O problema fiscal brasileiro é gravíssimo. Desde 1991, os gastos da União crescem, em média, 6% ao ano em termos reais, isto é, descontada a inflação. Em algum momento, essa pirâmide ia desmoronar. A ex-presidente Dilma Rousseff resolveu dar um empurrãozinho ladeira acima ou abaixo, a depender da perspectiva de quem observa - entre 2008 e 2015, quando ela mandava no Planalto Central, a despesa avançou 50% em termos reais. Como as políticas de Dilma jogaram o país numa longa recessão, no mesmo período as receitas cresceram apenas 15% e a diferença foi coberta com dívida.
Neste momento, o governo não consegue baixar o déficit primário (que não considera o gasto com juros) abaixo de 2,5% do PIB. Se nada for feito, a dívida, que vem crescendo à ordem de dez pontos percentuais de PIB por ano, tornar-se-á inadministrável. Já vimos esse filme em 1982, 1987, 1990, quando houve o confisco das contas bancárias, um congelamento forçado da dívida pública. O resultado foi hiperinflação, baixo investimento e crescimento, desemprego etc.
Diante dessa tragédia, Schymura recusa-se a pensar apenas como um técnico que precisa achar solução para um problema econômico. Sua preocupação é o teto de gastos inscrito na Constituição pelo governo Temer. Por essa regra, a despesa da União não poderá crescer em termos reais durante dez anos. O problema é que vinha subindo 6% acima da inflação. Como alguns gastos, como o da Previdência, é obrigatório e cresce de maneira vegetativa, fica ainda mais difícil ficar dentro do teto.

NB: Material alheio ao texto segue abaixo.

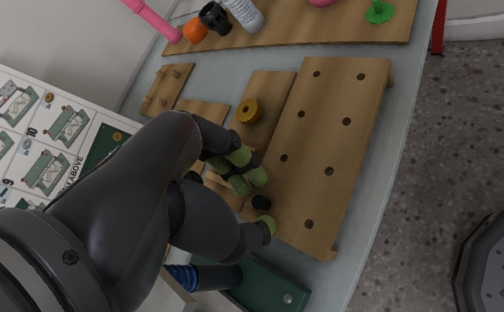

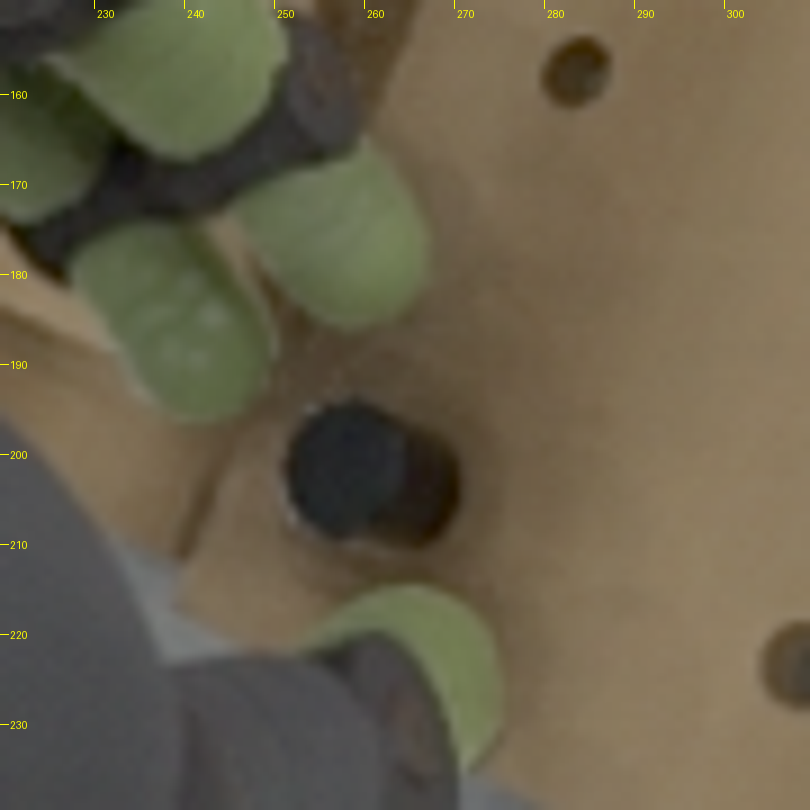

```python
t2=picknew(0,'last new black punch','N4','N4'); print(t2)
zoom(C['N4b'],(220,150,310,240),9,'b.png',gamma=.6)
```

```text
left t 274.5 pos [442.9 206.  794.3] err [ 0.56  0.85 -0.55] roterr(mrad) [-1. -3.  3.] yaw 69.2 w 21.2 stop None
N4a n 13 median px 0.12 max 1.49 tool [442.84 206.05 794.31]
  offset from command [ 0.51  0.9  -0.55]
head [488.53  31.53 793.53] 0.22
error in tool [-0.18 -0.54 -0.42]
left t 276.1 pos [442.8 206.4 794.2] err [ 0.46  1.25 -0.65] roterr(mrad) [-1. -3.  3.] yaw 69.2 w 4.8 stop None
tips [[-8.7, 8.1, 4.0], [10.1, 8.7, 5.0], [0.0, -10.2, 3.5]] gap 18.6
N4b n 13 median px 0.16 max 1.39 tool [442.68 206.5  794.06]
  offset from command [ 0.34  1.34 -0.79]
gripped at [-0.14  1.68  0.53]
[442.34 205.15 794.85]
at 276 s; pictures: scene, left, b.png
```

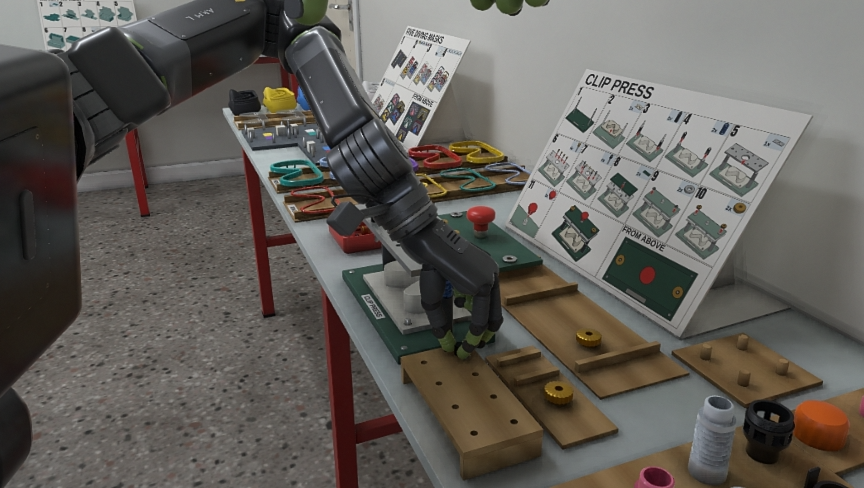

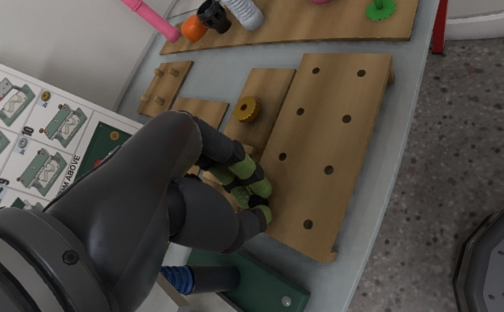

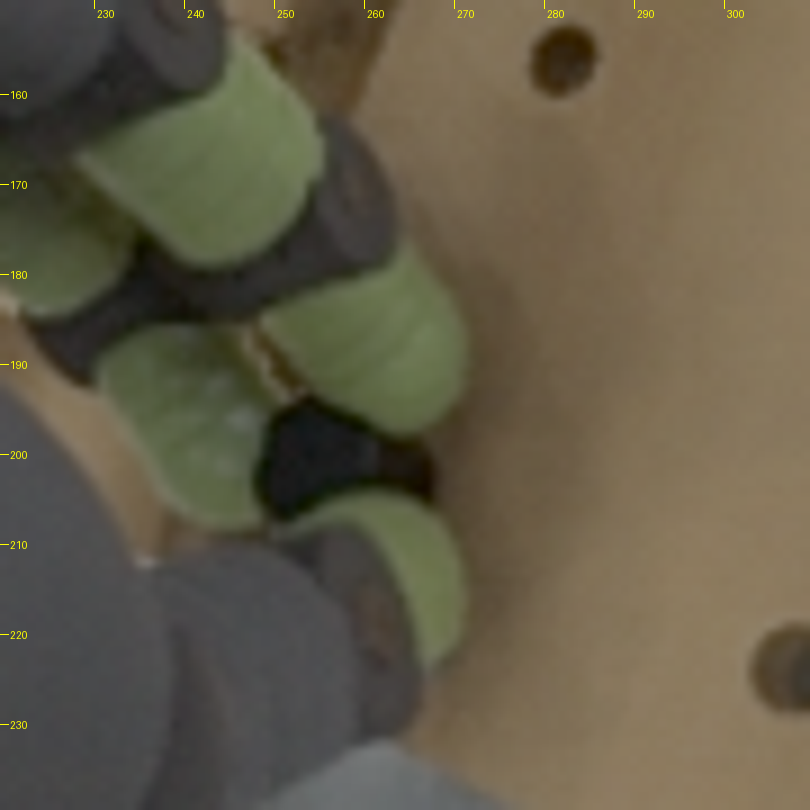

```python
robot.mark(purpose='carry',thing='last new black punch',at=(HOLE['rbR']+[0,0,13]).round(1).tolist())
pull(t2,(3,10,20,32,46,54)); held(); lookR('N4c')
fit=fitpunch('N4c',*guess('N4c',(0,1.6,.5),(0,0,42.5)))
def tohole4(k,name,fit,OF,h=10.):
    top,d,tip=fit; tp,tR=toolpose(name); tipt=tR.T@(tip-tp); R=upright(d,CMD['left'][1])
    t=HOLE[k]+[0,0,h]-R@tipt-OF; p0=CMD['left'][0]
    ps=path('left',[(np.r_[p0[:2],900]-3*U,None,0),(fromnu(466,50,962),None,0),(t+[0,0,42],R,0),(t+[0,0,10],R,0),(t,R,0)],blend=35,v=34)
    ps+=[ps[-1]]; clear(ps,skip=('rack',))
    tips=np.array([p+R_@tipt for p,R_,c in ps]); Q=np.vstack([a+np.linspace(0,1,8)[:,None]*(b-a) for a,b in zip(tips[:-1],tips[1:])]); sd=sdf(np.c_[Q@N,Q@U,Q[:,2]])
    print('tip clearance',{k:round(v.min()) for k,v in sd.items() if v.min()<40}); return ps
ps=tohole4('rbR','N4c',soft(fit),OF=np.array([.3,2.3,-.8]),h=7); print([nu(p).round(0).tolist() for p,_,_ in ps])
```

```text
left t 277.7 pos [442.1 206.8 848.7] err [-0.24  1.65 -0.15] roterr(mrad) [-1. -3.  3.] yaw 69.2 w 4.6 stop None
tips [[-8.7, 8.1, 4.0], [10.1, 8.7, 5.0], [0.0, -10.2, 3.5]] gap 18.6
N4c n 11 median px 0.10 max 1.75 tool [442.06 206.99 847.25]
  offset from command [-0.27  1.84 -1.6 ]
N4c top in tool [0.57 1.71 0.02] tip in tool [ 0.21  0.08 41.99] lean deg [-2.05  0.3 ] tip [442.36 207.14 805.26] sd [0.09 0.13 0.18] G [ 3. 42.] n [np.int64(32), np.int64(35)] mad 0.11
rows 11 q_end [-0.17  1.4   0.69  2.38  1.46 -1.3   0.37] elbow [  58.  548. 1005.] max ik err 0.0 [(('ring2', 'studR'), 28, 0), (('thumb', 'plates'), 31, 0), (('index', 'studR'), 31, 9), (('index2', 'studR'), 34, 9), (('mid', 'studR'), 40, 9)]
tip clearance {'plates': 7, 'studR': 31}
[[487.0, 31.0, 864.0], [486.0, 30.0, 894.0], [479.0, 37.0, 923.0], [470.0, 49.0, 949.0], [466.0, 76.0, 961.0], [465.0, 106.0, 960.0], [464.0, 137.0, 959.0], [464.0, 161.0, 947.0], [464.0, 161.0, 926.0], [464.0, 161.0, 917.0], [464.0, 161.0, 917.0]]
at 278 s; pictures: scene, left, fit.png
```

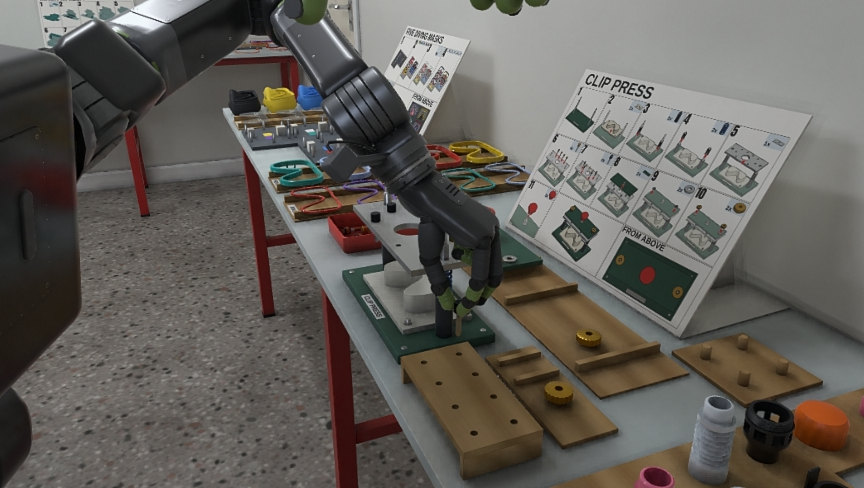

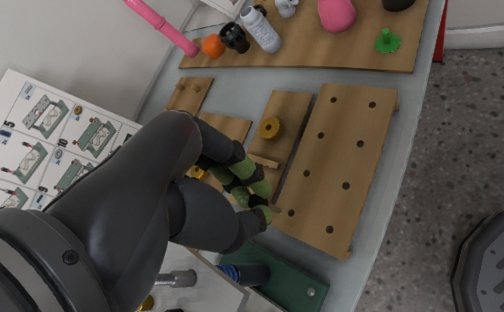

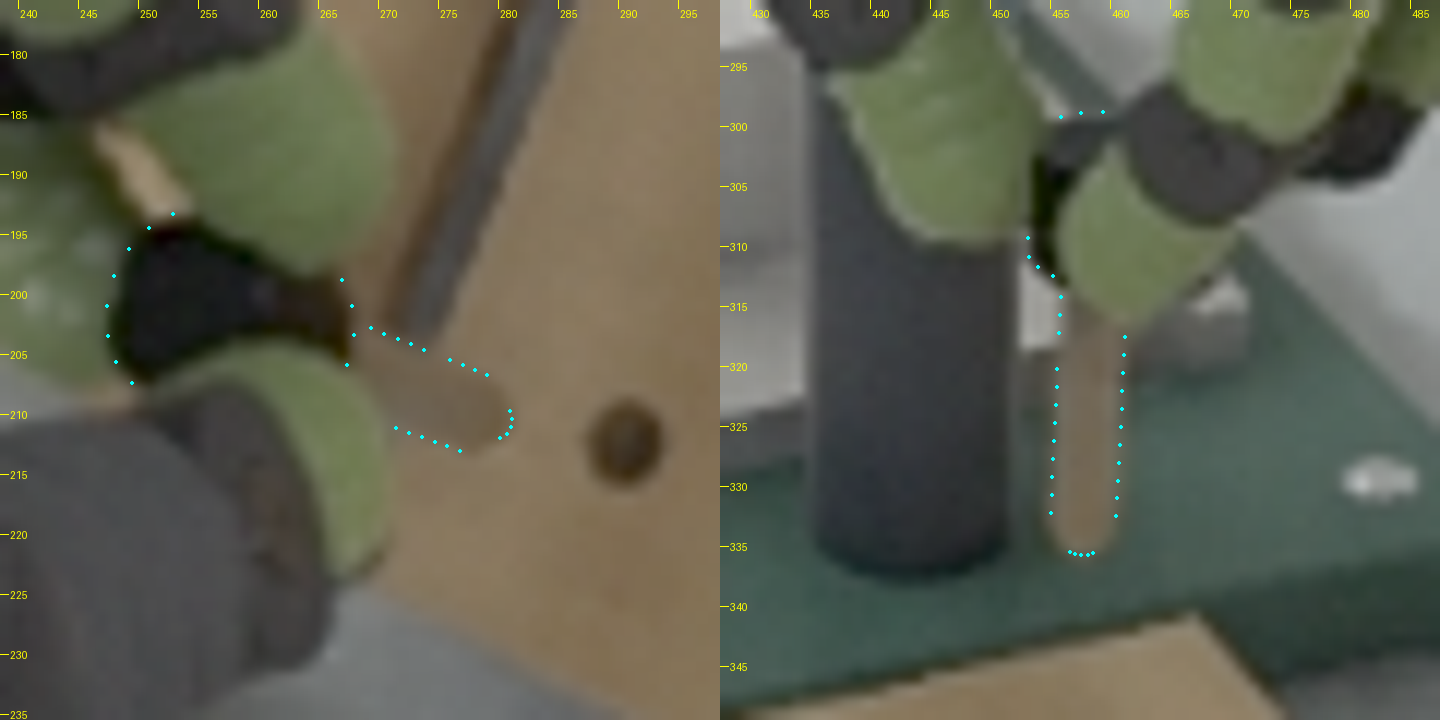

Que setor da sociedade vai ceder para que a União se ajuste ao teto? Há o consenso, diz Schymura, da necessidade de um ajuste fiscal, "mas desde que o ônus seja do outro". Como não há acordo, até porque geralmente esse tipo de medida não é negociado antes com os segmentos afetados, o risco de crise institucional nos próximos dois anos é considerável. Como as punições pelo não cumprimento do teto recairão sobre o funcionalismo e os aposentados, a chance de o assunto terminar na Justiça é grande.
Para Schymura, o problema é institucional: Brasília, como Washington e outras capitais de nações democráticas, é dominada por grupos de interesses específicos. Uma olhadela no orçamento de isenções tributárias e nas políticas públicas é suficiente para saber quem são os donos do poder. É bom que se diga que esses estão representados por todos os extratos da pirâmide social, com exceção dos pobres.
Durante os oito anos em que comandou a Receita Federal, Everardo Maciel, desabafava, depois de gastar muita energia tentando conter ataques à renda nacional: "Pobre não tem representante em Brasília". É o que Schymura destaca como "interesses difusos": ninguém os defende, a não ser, os populistas de esquerda e direita, que costumam dar esmola aos desfavorecidos, em vez de adotar políticas que os emancipem.
O teto é uma medida radical e emergencial. O presidente do Ibre acha, apenas, que ele não será cumprido e a solução do problema fiscal será dada, mais uma vez na história do país, pela explosão da inflação. Sendo assim, novamente, o grosso da conta será pago por quem não tem representantes no Planalto Central: eles, os pobres.